Por
las noches sacudíamos el polvo de nuestro calzado, cansado de patear nuevas
viviendas a la búsqueda de la que mejor cumpliera nuestros sueños y que
estuviera acorde con nuestra economía. Acabamos mezclando las bonanzas de unas
y de otras y eliminando las que no cumplían ninguna de nuestras
expectativas. Fuimos cerrando el cerco y
al final. Nos decidimos por la que iba a ser nuestro nido.
Paredes
vacías, casquillos sin luces, cocina y baño con algunos elementos y toda la
imaginación para vestir nuestro nuevo piso. Con unos pocos ahorros compramos
los muebles y elementos imprescindibles para hacer habitables los 80 m2 en los que pensábamos
pasar el resto de nuestras vidas. Nacieron nuestros hijos y, poco a poco,
fuimos llenando de vida todos los espacios en los que aún faltaba bagaje para
darles utilidad.
Pasados
unos años, nuestros vástagos se hicieron adolescentes y, un día maravilloso nos
dimos cuenta que la nómina la recibíamos en su totalidad. Habíamos pagado la
hipoteca. Ya podíamos decir con orgullo que era nuestra casa.
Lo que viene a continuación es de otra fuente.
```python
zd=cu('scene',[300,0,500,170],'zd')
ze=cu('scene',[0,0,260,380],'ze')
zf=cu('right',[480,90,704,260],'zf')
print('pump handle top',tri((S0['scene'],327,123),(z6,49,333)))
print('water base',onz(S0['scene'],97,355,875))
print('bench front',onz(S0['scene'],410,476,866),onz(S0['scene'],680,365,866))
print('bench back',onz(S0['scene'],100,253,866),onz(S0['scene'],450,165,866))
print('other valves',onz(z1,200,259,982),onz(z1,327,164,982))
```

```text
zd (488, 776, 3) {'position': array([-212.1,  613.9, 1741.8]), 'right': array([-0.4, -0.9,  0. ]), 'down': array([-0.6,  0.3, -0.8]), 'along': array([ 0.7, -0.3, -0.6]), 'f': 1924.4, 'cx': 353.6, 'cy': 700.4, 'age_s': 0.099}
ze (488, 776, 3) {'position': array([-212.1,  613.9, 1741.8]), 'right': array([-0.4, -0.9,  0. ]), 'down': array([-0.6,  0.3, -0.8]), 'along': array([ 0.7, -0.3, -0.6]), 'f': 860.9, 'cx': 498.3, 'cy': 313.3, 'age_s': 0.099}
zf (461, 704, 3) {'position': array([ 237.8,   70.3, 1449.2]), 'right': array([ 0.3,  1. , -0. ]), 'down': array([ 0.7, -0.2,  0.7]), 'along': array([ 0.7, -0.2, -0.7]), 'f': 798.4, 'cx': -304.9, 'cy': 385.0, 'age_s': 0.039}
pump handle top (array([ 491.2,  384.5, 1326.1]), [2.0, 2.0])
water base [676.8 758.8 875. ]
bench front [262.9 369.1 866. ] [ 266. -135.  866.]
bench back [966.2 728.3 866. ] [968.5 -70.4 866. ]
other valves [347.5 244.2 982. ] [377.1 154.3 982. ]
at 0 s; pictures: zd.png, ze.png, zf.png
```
Renovamos
elementos que, con el paso del tiempo necesitaban ser reemplazados y empezamos
a llenar de comodidades nuestros espacios favoritos. Adornaban cortinajes,
lámparas, cuadros y demás ornamentación que personalizaba nuestra casa, a
diferencia de otras.
Los
chicos buscaron otros nidos a los que darles su toque personal, y dejaron de
ser habitantes de hecho, que no de derecho, de esos 80 m2 que habíamos
transformado con el paso de los años. Aunque seguimos llamando a algunas
habitaciones el cuarto de los niños, nos repartimos su disfrute y sus armarios
entre los dos que quedamos. Su ausencia cohabitó con nosotros un tiempo y, al
final, nos acostumbramos a vivir sin ellos en casa.
Últimamente,
cerramos su puerta por un tiempo en el que viajamos, tomamos vacaciones ó
simplemente pasamos el día fuera, cuando regresamos y abrimos la puerta,
miramos su interior con la alegría de que por fin aquella vivienda, piso o
casa, se ha convertido en nuestro acogedor hogar, forjado por esfuerzos,
alegrías, penas y ausencias y donde, actualmente, somos visitados y acogemos a
hijos, nietos, familiares y amigos y cada día nos sentimos más a gusto y
confortables.
Somos
conscientes que muchas personas, por los motivos que la vida los depare, sufren
el desahucio de sus cuatro paredes después de haber creado un hogar entre ellas
con recuerdos de toda una vida, sembrando la desesperación en sus corazones
bajo la frialdad implacable de la justicia de los hombres.